Prophylactic eculizumab therapy is advised in aHUS kidney transplant recipients in view of high risk of recurrence. However, historical recurrence rates may be overrated and early start of eculizumab therapy at relapse (“rescue”) may prevent graft loss. The efficacy, safety, and costs of different treatment strategies have not been compared in RCT’s. We performed a comparative cohort study, including patients from a previously described Dutch cohort (NL) treated with eculizumab rescue therapy [PMID 37069997] and a UK aHUS cohort using eculizumab prophylaxis [PMID 36413152].


NL: we selected all adult aHUS patients who received a kidney transplantation between 2010-2021 in the Radboudumc (n=30) and enriched this cohort with 8 patients who received rescue therapy in other centers. UK: all adult aHUS patients transplanted between 2013 and 2017 were included.
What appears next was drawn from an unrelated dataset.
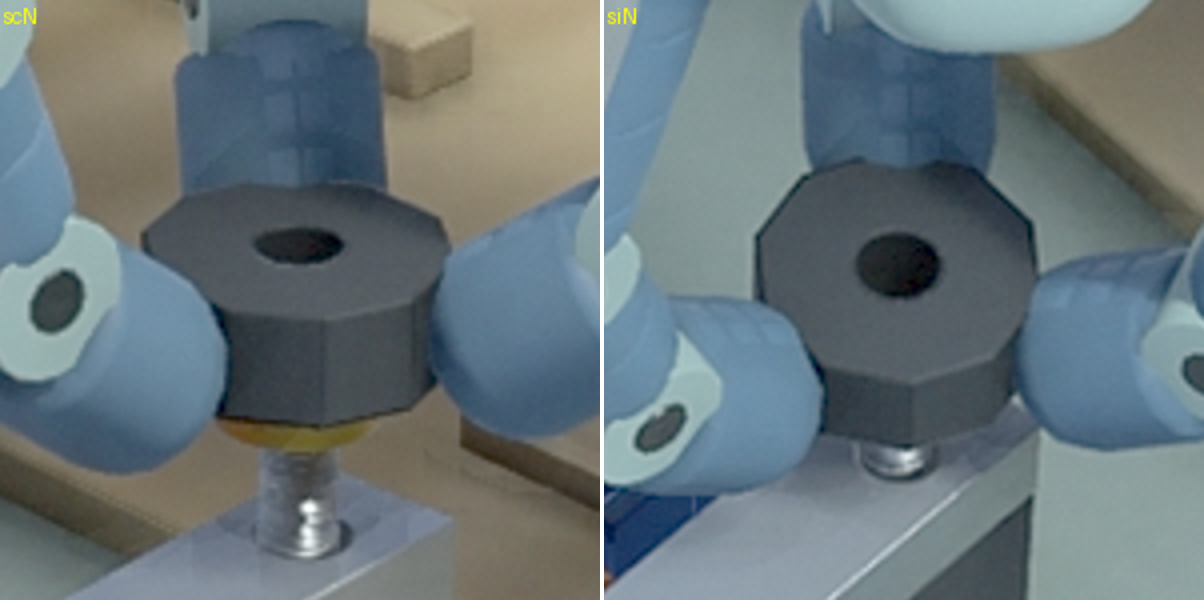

We included 38 NL patients (29 F, median age 45y, range 22-68) and 35 UK patients (24 F, median age 42y, range 17-64). Overall characteristics were comparable, although the UK cohort included more patients with a mutation in CFH SCR 20 / hybrid gene (31% versus 5%; p<0.01), whereas NL patients more often received a living donor kidney (66% versus 20%; p <0.001). The majority of the NL patients (74%) was transplanted using low dose tacrolimus (TAC). Eighteen (47%) NL patients were treated with eculizumab rescue therapy. Follow-up was comparable, NL 70.8m (range 10-134), and UK 55.4m (range 2-95). There were no significant differences in death-censored graft survival between the two cohorts (Figure).
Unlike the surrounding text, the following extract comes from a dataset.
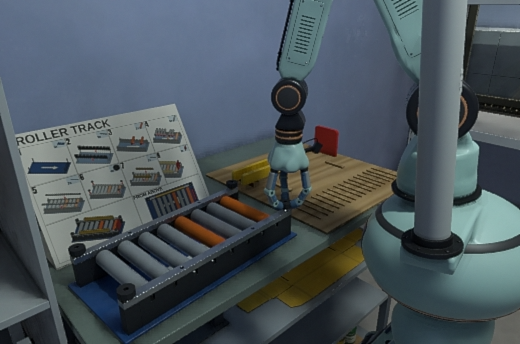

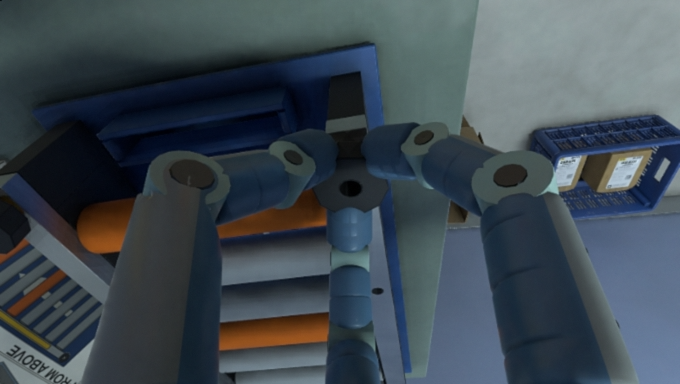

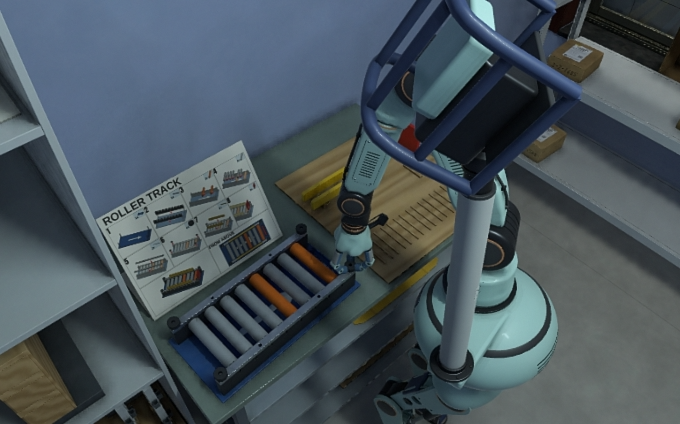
Eculizumab rescue therapy was not inferior to eculizumab prophylaxis with respect to death-censored graft survival. Limitation: this conclusion holds for use of rescue therapy in a population characterized by low prevalence of “very high risk” genes, low TAC levels, and predominant use of living donor kidneys.


  • Commercial Support – This work was supported by research grants from the Dutch Board of Health Insurance Companies (Zorgverzekeraars Nederland).